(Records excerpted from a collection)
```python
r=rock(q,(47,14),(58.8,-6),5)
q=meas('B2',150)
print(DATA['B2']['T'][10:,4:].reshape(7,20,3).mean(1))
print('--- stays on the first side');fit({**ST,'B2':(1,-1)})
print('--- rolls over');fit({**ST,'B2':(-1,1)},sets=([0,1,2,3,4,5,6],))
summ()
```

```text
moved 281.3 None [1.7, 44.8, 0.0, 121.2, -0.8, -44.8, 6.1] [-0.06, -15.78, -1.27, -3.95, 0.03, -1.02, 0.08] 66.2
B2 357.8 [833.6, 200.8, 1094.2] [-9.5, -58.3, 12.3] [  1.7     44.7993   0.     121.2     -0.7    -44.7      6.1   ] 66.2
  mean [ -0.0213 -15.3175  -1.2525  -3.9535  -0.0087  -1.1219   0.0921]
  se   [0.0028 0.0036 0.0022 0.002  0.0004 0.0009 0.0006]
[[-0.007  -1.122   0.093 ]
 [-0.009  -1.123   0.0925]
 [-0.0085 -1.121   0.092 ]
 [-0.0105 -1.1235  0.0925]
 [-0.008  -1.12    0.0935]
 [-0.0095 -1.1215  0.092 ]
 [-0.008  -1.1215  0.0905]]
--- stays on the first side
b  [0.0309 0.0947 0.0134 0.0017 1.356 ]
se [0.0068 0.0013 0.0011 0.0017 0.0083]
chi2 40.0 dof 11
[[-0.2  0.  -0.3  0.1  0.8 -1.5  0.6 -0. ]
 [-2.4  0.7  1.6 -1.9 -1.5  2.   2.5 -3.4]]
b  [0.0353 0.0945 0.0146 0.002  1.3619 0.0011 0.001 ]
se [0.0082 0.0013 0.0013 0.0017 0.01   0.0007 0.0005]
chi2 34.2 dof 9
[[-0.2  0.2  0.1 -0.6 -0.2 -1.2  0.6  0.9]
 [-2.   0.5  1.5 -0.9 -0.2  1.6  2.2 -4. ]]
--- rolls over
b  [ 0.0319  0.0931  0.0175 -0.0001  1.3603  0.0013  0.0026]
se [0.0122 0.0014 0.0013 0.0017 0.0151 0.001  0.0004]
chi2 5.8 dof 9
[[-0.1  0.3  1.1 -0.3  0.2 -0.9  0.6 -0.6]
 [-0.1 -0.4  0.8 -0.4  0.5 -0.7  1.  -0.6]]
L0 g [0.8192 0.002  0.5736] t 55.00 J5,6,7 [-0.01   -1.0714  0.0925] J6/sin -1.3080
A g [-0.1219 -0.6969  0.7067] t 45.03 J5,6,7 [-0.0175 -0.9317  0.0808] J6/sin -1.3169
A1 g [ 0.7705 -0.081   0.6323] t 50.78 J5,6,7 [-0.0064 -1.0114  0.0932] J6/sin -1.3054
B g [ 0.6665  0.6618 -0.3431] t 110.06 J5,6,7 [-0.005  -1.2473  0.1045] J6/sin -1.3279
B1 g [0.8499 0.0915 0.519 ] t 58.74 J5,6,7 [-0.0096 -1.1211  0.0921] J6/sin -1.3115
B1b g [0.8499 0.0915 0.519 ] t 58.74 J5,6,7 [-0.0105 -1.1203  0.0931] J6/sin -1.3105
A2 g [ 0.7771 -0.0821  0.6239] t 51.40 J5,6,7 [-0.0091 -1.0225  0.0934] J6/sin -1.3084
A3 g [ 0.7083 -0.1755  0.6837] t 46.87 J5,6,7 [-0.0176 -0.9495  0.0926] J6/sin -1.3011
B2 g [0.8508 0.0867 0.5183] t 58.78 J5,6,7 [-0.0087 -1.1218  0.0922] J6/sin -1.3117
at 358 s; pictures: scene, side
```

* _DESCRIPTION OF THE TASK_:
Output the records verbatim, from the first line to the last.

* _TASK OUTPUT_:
```python
r=rock(q,(47,14),(58.8,-6),5)
q=meas('B2',150)
print(DATA['B2']['T'][10:,4:].reshape(7,20,3).mean(1))
print('--- stays on the first side');fit({**ST,'B2':(1,-1)})
print('--- rolls over');fit({**ST,'B2':(-1,1)},sets=([0,1,2,3,4,5,6],))
summ()
```

```text
moved 281.3 None [1.7, 44.8, 0.0, 121.2, -0.8, -44.8, 6.1] [-0.06, -15.78, -1.27, -3.95, 0.03, -1.02, 0.08] 66.2
B2 357.8 [833.6, 200.8, 1094.2] [-9.5, -58.3, 12.3] [  1.7     44.7993   0.     121.2     -0.7    -44.7      6.1   ] 66.2
  mean [ -0.0213 -15.3175  -1.2525  -3.9535  -0.0087  -1.1219   0.0921]
  se   [0.0028 0.0036 0.0022 0.002  0.0004 0.0009 0.0006]
[[-0.007  -1.122   0.093 ]
 [-0.009  -1.123   0.0925]
 [-0.0085 -1.121   0.092 ]
 [-0.0105 -1.1235  0.0925]
 [-0.008  -1.12    0.0935]
 [-0.0095 -1.1215  0.092 ]
 [-0.008  -1.1215  0.0905]]
--- stays on the first side
b  [0.0309 0.0947 0.0134 0.0017 1.356 ]
se [0.0068 0.0013 0.0011 0.0017 0.0083]
chi2 40.0 dof 11
[[-0.2  0.  -0.3  0.1  0.8 -1.5  0.6 -0. ]
 [-2.4  0.7  1.6 -1.9 -1.5  2.   2.5 -3.4]]
b  [0.0353 0.0945 0.0146 0.002  1.3619 0.0011 0.001 ]
se [0.0082 0.0013 0.0013 0.0017 0.01   0.0007 0.0005]
chi2 34.2 dof 9
[[-0.2  0.2  0.1 -0.6 -0.2 -1.2  0.6  0.9]
 [-2.   0.5  1.5 -0.9 -0.2  1.6  2.2 -4. ]]
--- rolls over
b  [ 0.0319  0.0931  0.0175 -0.0001  1.3603  0.0013  0.0026]
se [0.0122 0.0014 0.0013 0.0017 0.0151 0.001  0.0004]
chi2 5.8 dof 9
[[-0.1  0.3  1.1 -0.3  0.2 -0.9  0.6 -0.6]
 [-0.1 -0.4  0.8 -0.4  0.5 -0.7  1.  -0.6]]
L0 g [0.8192 0.002  0.5736] t 55.00 J5,6,7 [-0.01   -1.0714  0.0925] J6/sin -1.3080
A g [-0.1219 -0.6969  0.7067] t 45.03 J5,6,7 [-0.0175 -0.9317  0.0808] J6/sin -1.3169
A1 g [ 0.7705 -0.081   0.6323] t 50.78 J5,6,7 [-0.0064 -1.0114  0.0932] J6/sin -1.3054
B g [ 0.6665  0.6618 -0.3431] t 110.06 J5,6,7 [-0.005  -1.2473  0.1045] J6/sin -1.3279
B1 g [0.8499 0.0915 0.519 ] t 58.74 J5,6,7 [-0.0096 -1.1211  0.0921] J6/sin -1.3115
B1b g [0.8499 0.0915 0.519 ] t 58.74 J5,6,7 [-0.0105 -1.1203  0.0931] J6/sin -1.3105
A2 g [ 0.7771 -0.0821  0.6239] t 51.40 J5,6,7 [-0.0091 -1.0225  0.0934] J6/sin -1.3084
A3 g [ 0.7083 -0.1755  0.6837] t 46.87 J5,6,7 [-0.0176 -0.9495  0.0926] J6/sin -1.3011
B2 g [0.8508 0.0867 0.5183] t 58.78 J5,6,7 [-0.0087 -1.1218  0.0922] J6/sin -1.3117
at 358 s; pictures: scene, side
```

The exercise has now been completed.